Philosophers and scholars have long praised the benefits of labor for the spirit. Enlightenment theories stipulated that work could provide therapy for people experiencing mental illness. Such “therapy” was called “moral treatment.” In asylums across Europe, it was thought that manual labor was “one of the ‘most effective and reliable means of restoring reason.’” Patients shored up institutional profits.
The United States also has a long history of forcing vulnerable populations into “work therapy.” In the eighteenth and nineteenth century, “workhouses” or “poorhouses” forced people to work or else they were expelled. Labor could supposedly cure the immorality that caused a person’s poverty. In the mid-twentieth century, programs like the Salvation Army’s sprang up across the United States.
Some scholars argue that “work therapy” is “labo[]r extraction masked as medical intervention.” Because the Salvation Army does not provide job placement services to participants, nor a wage through which they could accumulate savings for use after they leave the program, participants have alleged that people struggle with poverty and unemployment once the program ends. Poverty contributes to chronic stress that may leave people more susceptible to future substance abuse. These programs may effectuate“predatory inclusion” by giving participants access to a needed commodity — housing, clothing, etc. — necessarily dependent on participants’ exclusion from traditional employment protections.
Minimum Wage Claims for “Work Therapy”
Under the FLSA, an “employee” is “any individual employed by an employer.” To “employ,” under the statute, means “to suffer or permit to work.” ARC “permit[s] participants to work” under the direction and control of Salvation Army employees and thus, in the most basic sense, participants are employees under the Act. Given the relatively vague definitions under the FLSA, however, many courts apply an “economic reality” test. Evaluating a totality of the circumstances, courts inquire whether plaintiffs, “as a matter of economic reality . . . depend upon the business to which they render service.” Under this test, too, ARC participants should be considered employees.
The Court applied this test nearly fifty years ago in Tony & Susan Alamo Foundation v. Secretary of Labor. Defendant’s nonprofit religious organization, which purported to “minister to the sick and the needy, to care for the fatherless and to rescue the fallen,” generated revenue through its thrift store sales. “[D]rug addicts, derelicts, or criminals” who underwent rehabilitation staffed the stores. These “associates” received food, clothing, and shelter, but no wages. The Supreme Court held that the economic reality revealed that the associates were dependent on the organization; the in-kind benefits they received were “wages in another form.” So too here.

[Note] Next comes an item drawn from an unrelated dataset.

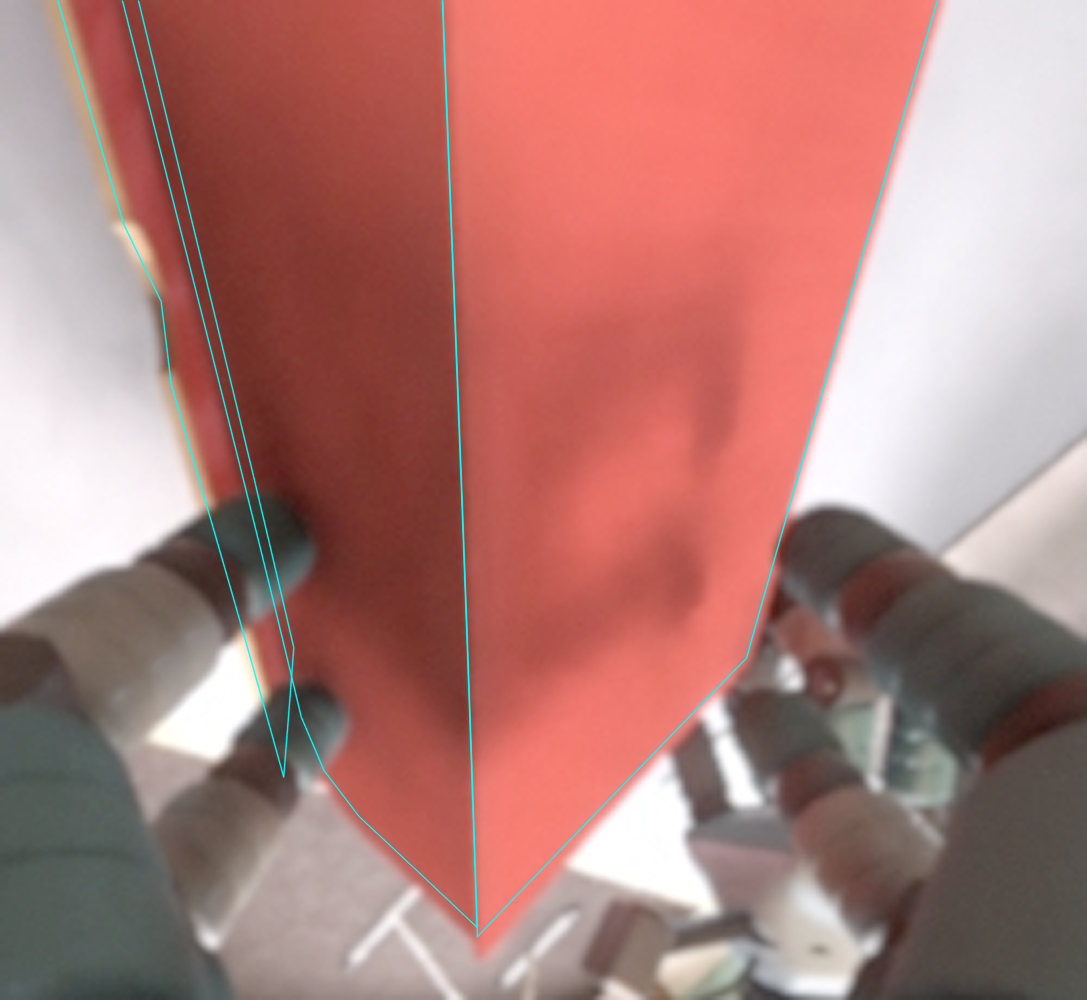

In the current Salvation Army litigation, courts have pointed to this precedent as a reason to deny the Salvation Army’s motions to dismiss.
Some may question: If the Salvation Army is a 501(c)(3) providing services to program participants, why should participants be compensated for their labor? Comprehensive data regarding the effectiveness of unpaid work therapy programs as a “treatment” does not exist, but this is beside the point. The FLSA mandates that employers pay their employees a minimum wage, and rehabilitative services — whether successful or not — may not substitute for wages. Furthermore, nonprofit employees comprise about 13 million jobs in the United States, and we would not let these folks go unpaid simply because they work for a nonprofit organization. In 2024, the Salvation Army generated $556,638,000 in revenue from sales to the public through its stores. While this revenue may help the Salvation Army provide other charitable services, it should not be generated on the backs of unpaid laborers.

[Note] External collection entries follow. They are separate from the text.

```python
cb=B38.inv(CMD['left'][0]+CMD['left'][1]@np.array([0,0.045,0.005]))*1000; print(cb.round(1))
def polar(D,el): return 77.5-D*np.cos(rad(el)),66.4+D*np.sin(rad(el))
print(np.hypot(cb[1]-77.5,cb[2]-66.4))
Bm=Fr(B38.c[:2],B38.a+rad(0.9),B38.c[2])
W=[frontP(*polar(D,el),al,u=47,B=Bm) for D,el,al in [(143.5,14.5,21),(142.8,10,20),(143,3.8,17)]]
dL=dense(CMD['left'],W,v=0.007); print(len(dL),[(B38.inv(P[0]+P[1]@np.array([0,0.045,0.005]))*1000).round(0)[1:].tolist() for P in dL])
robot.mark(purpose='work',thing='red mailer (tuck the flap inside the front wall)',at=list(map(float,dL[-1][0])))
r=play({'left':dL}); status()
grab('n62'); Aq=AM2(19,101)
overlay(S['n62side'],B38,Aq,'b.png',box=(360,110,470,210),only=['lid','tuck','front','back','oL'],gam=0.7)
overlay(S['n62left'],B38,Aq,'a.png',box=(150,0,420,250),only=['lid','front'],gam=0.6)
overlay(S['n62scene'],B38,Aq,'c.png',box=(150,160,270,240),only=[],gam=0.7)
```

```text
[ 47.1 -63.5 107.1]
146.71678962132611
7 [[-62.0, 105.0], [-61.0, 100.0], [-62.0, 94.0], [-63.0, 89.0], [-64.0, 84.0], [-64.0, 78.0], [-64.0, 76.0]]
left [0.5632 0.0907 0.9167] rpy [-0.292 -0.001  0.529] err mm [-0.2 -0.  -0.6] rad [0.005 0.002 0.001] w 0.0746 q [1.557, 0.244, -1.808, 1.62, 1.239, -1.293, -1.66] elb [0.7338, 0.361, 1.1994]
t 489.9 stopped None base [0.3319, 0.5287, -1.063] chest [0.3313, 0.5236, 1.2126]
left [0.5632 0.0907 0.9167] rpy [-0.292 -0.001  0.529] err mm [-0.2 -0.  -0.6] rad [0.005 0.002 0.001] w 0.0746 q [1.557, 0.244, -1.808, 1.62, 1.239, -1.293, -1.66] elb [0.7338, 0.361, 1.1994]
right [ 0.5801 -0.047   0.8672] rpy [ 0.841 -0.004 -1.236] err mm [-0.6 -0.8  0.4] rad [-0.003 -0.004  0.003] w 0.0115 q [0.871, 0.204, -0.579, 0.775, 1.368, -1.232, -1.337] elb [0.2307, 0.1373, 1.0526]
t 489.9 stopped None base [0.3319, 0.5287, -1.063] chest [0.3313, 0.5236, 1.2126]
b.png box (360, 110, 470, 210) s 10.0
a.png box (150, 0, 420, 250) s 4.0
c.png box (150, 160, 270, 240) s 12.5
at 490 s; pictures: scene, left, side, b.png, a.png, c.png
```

Consistent with the purpose of the FLSA and the Supreme Court’s holding nearly fifty years ago, ARC participants should be considered “employees” within the meaning of the Act. If they were to earn at least a minimum wage and overtime pay when they work more than forty hours in a week, program participants would be properly compensated for their labor and would be better financially prepared for life after the program, rather than being exploited and overworked, and severely underpaid.